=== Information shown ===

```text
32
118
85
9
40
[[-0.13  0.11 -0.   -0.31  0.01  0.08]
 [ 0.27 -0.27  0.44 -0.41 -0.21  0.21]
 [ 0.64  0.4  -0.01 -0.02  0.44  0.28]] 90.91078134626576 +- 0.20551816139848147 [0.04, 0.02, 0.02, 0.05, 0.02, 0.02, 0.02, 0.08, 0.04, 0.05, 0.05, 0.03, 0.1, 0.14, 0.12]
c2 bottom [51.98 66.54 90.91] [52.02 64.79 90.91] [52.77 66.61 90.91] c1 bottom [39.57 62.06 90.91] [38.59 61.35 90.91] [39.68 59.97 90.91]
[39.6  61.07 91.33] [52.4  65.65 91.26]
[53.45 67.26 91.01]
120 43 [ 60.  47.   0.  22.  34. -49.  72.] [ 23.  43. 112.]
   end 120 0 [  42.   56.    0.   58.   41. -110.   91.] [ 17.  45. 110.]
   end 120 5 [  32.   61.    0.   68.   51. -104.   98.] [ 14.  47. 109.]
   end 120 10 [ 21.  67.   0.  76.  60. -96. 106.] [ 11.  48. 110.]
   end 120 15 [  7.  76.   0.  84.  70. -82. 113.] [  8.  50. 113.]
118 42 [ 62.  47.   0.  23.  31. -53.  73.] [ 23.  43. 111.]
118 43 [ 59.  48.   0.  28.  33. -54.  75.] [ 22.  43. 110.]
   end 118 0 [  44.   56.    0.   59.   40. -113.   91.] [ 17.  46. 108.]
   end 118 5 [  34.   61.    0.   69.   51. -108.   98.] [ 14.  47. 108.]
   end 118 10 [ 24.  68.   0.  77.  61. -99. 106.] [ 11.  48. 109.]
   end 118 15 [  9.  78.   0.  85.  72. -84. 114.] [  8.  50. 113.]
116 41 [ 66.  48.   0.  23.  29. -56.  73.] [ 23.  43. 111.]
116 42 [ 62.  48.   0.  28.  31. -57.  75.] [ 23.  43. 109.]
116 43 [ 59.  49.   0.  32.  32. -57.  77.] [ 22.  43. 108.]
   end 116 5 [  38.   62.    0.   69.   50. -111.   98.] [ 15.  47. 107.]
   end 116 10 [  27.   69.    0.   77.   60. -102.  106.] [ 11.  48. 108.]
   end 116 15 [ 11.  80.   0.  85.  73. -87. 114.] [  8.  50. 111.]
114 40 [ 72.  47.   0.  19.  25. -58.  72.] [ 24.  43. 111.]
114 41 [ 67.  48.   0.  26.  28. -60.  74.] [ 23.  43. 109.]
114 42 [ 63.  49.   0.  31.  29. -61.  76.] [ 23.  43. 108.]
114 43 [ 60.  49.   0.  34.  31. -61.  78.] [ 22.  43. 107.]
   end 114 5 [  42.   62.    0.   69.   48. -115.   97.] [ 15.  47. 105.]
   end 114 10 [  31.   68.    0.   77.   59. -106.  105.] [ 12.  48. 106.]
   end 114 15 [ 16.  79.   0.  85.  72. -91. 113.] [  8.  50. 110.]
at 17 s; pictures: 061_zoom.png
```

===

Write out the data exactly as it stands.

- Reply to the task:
```text
32
118
85
9
40
[[-0.13  0.11 -0.   -0.31  0.01  0.08]
 [ 0.27 -0.27  0.44 -0.41 -0.21  0.21]
 [ 0.64  0.4  -0.01 -0.02  0.44  0.28]] 90.91078134626576 +- 0.20551816139848147 [0.04, 0.02, 0.02, 0.05, 0.02, 0.02, 0.02, 0.08, 0.04, 0.05, 0.05, 0.03, 0.1, 0.14, 0.12]
c2 bottom [51.98 66.54 90.91] [52.02 64.79 90.91] [52.77 66.61 90.91] c1 bottom [39.57 62.06 90.91] [38.59 61.35 90.91] [39.68 59.97 90.91]
[39.6  61.07 91.33] [52.4  65.65 91.26]
[53.45 67.26 91.01]
120 43 [ 60.  47.   0.  22.  34. -49.  72.] [ 23.  43. 112.]
   end 120 0 [  42.   56.    0.   58.   41. -110.   91.] [ 17.  45. 110.]
   end 120 5 [  32.   61.    0.   68.   51. -104.   98.] [ 14.  47. 109.]
   end 120 10 [ 21.  67.   0.  76.  60. -96. 106.] [ 11.  48. 110.]
   end 120 15 [  7.  76.   0.  84.  70. -82. 113.] [  8.  50. 113.]
118 42 [ 62.  47.   0.  23.  31. -53.  73.] [ 23.  43. 111.]
118 43 [ 59.  48.   0.  28.  33. -54.  75.] [ 22.  43. 110.]
   end 118 0 [  44.   56.    0.   59.   40. -113.   91.] [ 17.  46. 108.]
   end 118 5 [  34.   61.    0.   69.   51. -108.   98.] [ 14.  47. 108.]
   end 118 10 [ 24.  68.   0.  77.  61. -99. 106.] [ 11.  48. 109.]
   end 118 15 [  9.  78.   0.  85.  72. -84. 114.] [  8.  50. 113.]
116 41 [ 66.  48.   0.  23.  29. -56.  73.] [ 23.  43. 111.]
116 42 [ 62.  48.   0.  28.  31. -57.  75.] [ 23.  43. 109.]
116 43 [ 59.  49.   0.  32.  32. -57.  77.] [ 22.  43. 108.]
   end 116 5 [  38.   62.    0.   69.   50. -111.   98.] [ 15.  47. 107.]
   end 116 10 [  27.   69.    0.   77.   60. -102.  106.] [ 11.  48. 108.]
   end 116 15 [ 11.  80.   0.  85.  73. -87. 114.] [  8.  50. 111.]
114 40 [ 72.  47.   0.  19.  25. -58.  72.] [ 24.  43. 111.]
114 41 [ 67.  48.   0.  26.  28. -60.  74.] [ 23.  43. 109.]
114 42 [ 63.  49.   0.  31.  29. -61.  76.] [ 23.  43. 108.]
114 43 [ 60.  49.   0.  34.  31. -61.  78.] [ 22.  43. 107.]
   end 114 5 [  42.   62.    0.   69.   48. -115.   97.] [ 15.  47. 105.]
   end 114 10 [  31.   68.    0.   77.   59. -106.  105.] [ 12.  48. 106.]
   end 114 15 [ 16.  79.   0.  85.  72. -91. 113.] [  8.  50. 110.]
at 17 s; pictures: 061_zoom.png
```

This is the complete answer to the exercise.